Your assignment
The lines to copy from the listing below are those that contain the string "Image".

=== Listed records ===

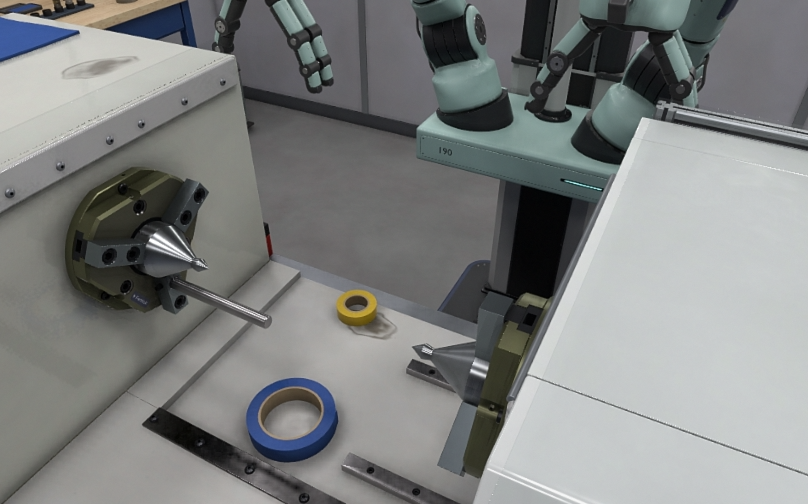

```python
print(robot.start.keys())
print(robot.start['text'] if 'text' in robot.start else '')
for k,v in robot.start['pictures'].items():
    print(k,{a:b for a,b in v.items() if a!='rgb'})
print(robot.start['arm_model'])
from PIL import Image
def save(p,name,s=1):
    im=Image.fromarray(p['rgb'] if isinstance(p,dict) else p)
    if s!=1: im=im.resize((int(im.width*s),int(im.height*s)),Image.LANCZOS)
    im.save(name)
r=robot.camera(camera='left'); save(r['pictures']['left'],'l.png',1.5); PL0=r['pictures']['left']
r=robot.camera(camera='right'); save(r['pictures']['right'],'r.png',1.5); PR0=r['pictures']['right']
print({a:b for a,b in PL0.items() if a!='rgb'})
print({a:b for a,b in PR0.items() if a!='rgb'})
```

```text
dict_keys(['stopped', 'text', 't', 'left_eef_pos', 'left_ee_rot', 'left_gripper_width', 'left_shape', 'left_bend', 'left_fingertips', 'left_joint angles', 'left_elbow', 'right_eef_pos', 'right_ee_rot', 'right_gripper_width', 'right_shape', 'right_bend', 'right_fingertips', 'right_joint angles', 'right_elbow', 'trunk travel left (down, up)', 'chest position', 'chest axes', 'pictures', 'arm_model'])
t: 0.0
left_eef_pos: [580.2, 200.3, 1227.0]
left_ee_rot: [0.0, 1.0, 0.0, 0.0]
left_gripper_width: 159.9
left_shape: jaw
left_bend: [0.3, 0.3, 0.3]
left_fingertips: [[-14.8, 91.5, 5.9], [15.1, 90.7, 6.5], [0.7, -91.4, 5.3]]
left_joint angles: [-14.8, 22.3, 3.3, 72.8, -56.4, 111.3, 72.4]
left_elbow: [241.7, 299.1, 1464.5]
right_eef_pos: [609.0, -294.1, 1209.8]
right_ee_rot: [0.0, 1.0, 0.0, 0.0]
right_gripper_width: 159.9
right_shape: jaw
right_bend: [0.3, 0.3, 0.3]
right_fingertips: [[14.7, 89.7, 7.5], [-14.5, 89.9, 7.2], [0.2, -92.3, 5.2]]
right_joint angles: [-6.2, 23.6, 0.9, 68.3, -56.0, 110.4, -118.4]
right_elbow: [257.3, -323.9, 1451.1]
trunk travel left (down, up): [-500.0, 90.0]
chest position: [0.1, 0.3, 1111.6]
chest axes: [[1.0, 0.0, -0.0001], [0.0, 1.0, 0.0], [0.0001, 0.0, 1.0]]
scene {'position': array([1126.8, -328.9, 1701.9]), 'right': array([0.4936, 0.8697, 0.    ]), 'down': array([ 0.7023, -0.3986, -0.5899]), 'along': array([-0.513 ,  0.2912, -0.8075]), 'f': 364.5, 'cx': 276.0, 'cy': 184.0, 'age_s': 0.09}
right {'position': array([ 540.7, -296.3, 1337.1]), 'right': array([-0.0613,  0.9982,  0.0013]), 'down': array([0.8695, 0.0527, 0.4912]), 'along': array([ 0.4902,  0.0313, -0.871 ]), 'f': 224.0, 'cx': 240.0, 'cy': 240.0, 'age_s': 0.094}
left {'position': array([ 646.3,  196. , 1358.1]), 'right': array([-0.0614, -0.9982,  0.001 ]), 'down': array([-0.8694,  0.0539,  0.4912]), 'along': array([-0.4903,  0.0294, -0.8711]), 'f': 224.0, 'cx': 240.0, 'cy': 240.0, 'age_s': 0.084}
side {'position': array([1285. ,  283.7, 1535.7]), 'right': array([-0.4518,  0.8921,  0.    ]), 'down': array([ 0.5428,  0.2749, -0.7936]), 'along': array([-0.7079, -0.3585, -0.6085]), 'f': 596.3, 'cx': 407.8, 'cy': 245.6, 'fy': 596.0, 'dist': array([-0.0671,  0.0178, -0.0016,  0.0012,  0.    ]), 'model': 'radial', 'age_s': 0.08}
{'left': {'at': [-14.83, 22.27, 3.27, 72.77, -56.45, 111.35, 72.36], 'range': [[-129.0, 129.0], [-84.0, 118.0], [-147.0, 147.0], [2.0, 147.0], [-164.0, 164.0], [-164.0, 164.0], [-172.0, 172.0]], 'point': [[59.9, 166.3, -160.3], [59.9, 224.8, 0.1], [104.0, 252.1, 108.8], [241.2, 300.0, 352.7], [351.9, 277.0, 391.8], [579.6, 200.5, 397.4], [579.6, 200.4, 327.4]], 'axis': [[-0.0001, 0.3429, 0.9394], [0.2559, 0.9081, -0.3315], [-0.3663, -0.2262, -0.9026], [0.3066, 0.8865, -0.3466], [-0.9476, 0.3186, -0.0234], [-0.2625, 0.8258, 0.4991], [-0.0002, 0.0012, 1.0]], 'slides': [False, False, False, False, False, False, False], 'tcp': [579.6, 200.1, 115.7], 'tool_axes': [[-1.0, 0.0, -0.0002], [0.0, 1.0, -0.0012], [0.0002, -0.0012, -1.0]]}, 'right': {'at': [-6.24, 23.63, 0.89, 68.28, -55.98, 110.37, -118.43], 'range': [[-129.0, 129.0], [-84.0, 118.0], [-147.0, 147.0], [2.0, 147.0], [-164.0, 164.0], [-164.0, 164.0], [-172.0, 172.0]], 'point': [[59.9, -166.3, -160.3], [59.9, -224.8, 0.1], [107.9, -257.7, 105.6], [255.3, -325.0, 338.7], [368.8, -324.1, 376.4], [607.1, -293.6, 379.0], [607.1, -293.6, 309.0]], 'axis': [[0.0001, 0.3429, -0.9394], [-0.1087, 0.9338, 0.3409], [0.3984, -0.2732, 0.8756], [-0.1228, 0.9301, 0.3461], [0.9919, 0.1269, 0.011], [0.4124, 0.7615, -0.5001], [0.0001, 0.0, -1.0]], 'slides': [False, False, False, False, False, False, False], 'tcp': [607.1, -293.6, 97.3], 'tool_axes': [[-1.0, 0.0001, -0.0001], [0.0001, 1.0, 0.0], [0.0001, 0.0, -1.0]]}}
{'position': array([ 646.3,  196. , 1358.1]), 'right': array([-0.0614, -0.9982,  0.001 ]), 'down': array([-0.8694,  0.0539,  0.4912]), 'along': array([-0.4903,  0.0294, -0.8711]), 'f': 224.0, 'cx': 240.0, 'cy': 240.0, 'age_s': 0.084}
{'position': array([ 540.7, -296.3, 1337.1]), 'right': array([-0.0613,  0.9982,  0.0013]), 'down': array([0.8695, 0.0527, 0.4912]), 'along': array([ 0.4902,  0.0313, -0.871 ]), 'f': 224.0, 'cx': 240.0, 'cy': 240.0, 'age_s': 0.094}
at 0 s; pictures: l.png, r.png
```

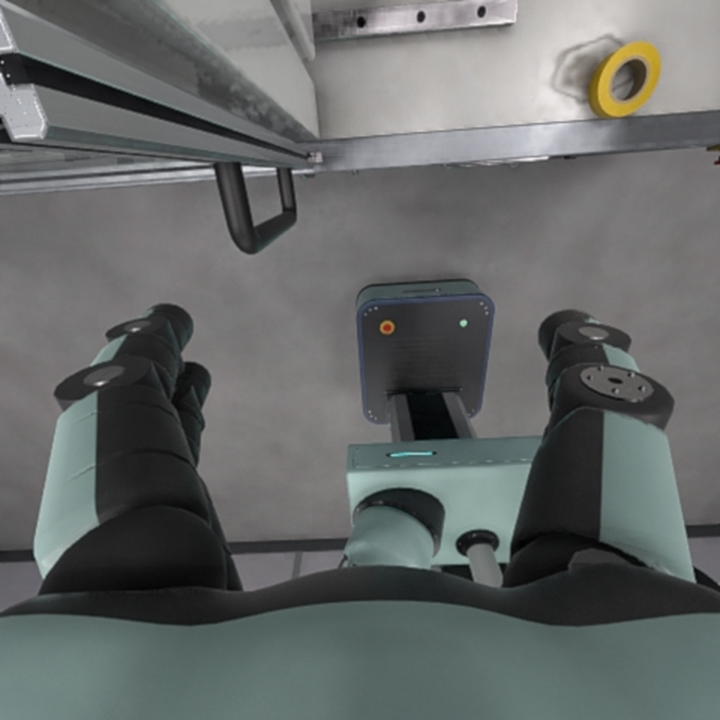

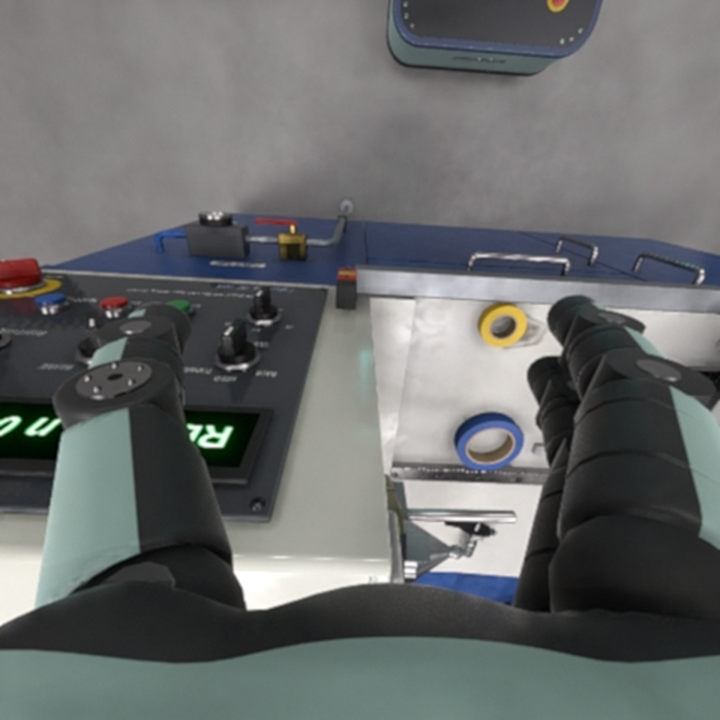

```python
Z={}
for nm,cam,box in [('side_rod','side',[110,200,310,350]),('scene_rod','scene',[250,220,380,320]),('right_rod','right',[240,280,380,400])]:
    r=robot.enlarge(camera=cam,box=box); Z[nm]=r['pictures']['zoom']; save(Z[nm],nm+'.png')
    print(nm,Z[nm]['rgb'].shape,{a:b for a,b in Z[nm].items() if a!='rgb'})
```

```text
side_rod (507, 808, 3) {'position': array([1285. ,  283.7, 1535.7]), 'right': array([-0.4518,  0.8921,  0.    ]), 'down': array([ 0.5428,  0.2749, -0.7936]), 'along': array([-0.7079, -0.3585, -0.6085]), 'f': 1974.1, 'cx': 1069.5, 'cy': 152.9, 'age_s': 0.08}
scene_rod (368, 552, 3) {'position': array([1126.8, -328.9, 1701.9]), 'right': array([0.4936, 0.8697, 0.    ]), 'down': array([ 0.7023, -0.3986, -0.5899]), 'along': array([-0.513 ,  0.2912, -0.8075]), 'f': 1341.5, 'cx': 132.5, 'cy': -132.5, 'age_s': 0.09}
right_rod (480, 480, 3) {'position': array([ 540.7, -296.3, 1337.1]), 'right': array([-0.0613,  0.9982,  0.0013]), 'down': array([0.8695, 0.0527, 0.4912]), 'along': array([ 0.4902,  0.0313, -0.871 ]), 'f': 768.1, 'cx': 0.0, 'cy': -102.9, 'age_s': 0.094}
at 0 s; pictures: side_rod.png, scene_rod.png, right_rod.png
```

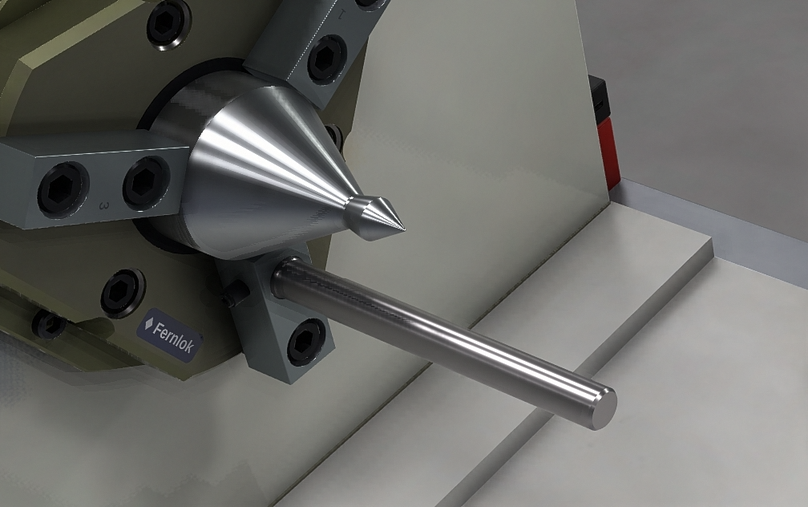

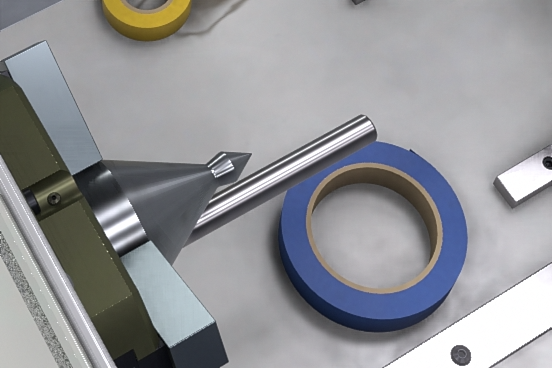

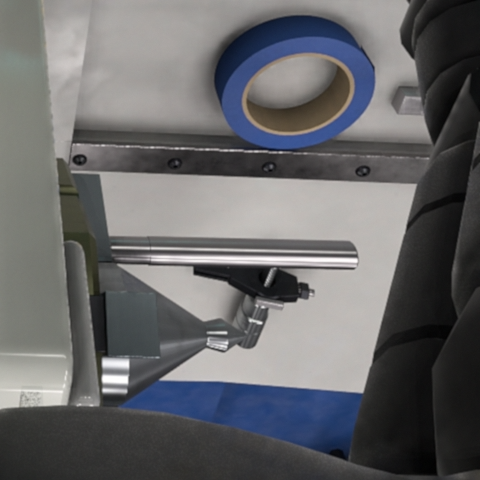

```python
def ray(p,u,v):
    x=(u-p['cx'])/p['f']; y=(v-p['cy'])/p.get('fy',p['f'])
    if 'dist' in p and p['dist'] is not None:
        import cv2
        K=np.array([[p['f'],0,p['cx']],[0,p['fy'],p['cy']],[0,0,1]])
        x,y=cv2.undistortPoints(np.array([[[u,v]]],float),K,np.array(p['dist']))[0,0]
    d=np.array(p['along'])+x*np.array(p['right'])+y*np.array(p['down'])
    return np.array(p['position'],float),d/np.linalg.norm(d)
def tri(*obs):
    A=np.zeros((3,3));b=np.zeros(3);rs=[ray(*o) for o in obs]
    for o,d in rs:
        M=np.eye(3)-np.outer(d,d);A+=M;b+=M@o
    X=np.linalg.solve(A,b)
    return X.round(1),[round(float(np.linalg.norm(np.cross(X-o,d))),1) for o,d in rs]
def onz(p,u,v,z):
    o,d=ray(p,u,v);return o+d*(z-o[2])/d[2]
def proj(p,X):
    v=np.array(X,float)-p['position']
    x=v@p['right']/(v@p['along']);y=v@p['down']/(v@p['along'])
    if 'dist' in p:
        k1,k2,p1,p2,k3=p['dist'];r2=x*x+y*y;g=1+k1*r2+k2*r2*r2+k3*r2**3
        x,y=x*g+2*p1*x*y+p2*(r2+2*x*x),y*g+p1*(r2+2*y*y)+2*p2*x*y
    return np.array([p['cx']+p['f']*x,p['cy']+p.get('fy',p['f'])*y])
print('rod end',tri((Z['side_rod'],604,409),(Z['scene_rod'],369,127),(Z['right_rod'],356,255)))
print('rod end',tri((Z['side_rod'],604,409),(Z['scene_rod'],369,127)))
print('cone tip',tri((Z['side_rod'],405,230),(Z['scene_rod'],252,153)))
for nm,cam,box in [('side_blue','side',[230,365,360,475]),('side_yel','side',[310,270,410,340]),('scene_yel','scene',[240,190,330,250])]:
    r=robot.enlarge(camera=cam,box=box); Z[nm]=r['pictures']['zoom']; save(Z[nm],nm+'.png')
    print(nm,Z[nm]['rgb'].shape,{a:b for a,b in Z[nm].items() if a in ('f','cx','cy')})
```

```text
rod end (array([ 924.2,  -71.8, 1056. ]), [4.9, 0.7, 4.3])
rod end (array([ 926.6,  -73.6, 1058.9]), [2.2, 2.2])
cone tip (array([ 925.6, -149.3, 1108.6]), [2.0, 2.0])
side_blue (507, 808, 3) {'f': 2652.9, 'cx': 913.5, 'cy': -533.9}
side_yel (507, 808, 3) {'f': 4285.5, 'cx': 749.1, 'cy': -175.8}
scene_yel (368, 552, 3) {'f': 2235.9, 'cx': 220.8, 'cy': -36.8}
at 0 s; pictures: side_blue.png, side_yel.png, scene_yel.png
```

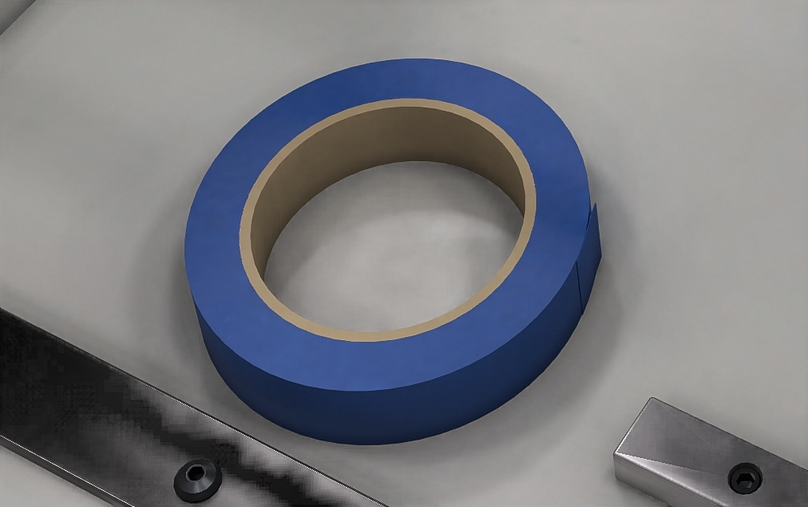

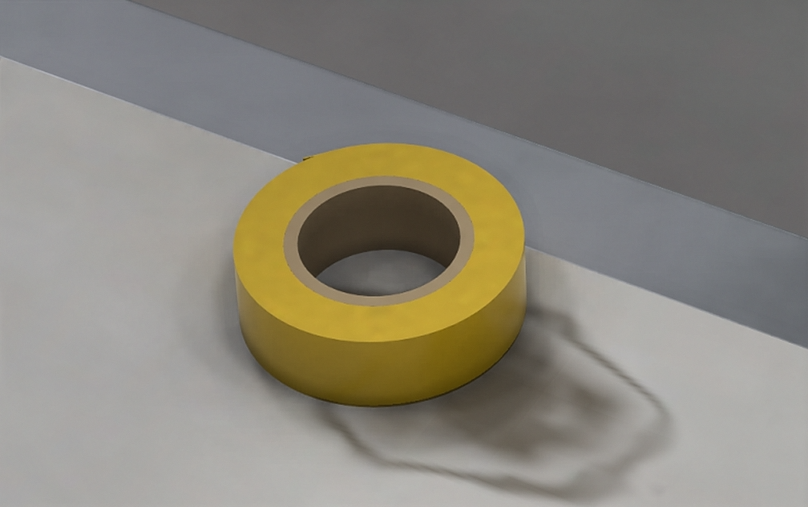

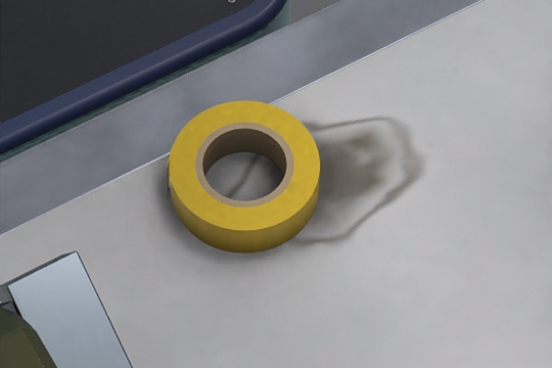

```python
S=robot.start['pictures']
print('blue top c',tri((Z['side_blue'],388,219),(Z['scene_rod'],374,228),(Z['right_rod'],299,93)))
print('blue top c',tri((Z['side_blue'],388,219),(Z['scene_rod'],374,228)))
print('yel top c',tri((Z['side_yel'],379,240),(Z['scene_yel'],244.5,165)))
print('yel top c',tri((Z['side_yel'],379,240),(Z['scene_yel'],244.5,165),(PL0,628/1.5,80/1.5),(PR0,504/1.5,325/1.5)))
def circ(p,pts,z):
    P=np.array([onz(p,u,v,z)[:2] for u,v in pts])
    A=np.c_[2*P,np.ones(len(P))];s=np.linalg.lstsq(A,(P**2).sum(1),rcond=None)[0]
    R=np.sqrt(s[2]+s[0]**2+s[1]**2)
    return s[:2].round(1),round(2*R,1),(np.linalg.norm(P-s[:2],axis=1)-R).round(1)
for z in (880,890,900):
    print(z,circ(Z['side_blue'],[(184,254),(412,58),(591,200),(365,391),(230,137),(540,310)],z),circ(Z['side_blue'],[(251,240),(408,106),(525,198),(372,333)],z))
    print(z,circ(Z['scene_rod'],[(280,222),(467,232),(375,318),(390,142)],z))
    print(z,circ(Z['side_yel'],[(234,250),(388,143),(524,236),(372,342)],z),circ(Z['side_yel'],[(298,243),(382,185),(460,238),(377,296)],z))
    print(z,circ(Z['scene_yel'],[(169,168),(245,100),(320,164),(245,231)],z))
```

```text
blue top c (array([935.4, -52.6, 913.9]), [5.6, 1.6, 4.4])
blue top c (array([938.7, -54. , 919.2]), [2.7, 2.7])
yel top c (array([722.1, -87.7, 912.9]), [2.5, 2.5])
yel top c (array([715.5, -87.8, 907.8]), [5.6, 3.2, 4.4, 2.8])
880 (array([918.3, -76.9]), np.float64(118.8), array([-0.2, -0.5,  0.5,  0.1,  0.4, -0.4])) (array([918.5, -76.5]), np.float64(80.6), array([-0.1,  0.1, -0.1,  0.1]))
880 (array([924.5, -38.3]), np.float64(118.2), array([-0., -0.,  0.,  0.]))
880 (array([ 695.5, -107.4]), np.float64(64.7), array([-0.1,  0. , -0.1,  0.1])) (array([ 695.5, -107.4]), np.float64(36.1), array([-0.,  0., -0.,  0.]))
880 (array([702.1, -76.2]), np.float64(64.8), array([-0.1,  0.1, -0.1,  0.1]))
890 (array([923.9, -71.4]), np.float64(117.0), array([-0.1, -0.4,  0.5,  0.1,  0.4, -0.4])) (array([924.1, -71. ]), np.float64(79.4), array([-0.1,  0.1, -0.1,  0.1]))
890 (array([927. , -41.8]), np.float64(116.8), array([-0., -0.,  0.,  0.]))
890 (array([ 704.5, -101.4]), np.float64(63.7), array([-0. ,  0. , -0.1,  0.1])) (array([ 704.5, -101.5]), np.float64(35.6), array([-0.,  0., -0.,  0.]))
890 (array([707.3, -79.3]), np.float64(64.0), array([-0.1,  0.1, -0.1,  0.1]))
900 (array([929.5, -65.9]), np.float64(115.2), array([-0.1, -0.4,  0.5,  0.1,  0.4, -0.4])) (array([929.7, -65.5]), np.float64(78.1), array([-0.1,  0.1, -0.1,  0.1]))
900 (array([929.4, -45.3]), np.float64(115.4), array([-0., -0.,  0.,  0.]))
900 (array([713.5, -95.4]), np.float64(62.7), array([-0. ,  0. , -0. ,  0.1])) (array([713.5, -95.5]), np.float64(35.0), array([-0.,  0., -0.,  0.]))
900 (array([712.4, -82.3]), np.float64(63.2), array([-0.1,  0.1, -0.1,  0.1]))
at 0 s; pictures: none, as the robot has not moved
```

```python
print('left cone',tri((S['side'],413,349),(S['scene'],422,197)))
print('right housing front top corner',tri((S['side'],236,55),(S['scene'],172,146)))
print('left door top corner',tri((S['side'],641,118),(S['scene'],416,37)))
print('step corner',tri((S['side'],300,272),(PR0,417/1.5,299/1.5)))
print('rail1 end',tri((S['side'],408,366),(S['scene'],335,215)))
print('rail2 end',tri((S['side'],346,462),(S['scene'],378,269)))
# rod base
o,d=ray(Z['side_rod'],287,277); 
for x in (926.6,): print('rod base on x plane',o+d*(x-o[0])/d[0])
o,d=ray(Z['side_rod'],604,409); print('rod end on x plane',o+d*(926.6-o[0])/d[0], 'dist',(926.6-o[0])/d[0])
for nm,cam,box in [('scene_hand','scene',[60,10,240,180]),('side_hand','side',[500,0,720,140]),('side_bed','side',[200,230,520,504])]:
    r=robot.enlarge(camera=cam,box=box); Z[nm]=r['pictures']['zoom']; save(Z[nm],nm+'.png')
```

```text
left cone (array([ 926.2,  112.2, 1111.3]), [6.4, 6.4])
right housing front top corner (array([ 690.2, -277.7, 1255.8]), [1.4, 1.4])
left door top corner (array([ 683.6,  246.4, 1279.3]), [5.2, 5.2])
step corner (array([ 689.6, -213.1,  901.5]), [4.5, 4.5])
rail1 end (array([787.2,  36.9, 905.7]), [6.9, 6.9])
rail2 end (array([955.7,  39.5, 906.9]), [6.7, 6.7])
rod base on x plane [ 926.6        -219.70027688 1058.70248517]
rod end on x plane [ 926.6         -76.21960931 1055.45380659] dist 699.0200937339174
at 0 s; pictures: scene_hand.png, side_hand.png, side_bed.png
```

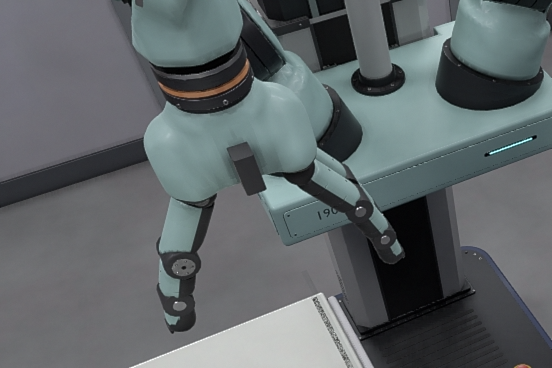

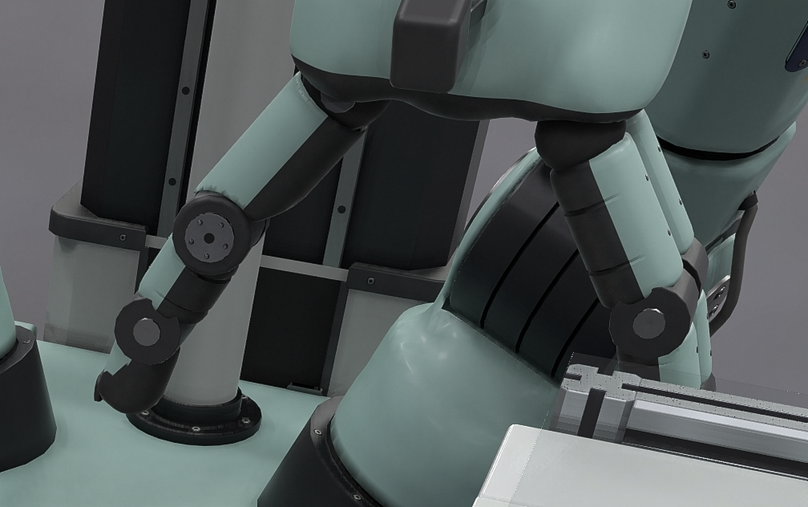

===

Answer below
from PIL import Image
    im=Image.fromarray(p['rgb'] if isinstance(p,dict) else p)
    if s!=1: im=im.resize((int(im.width*s),int(im.height*s)),Image.LANCZOS)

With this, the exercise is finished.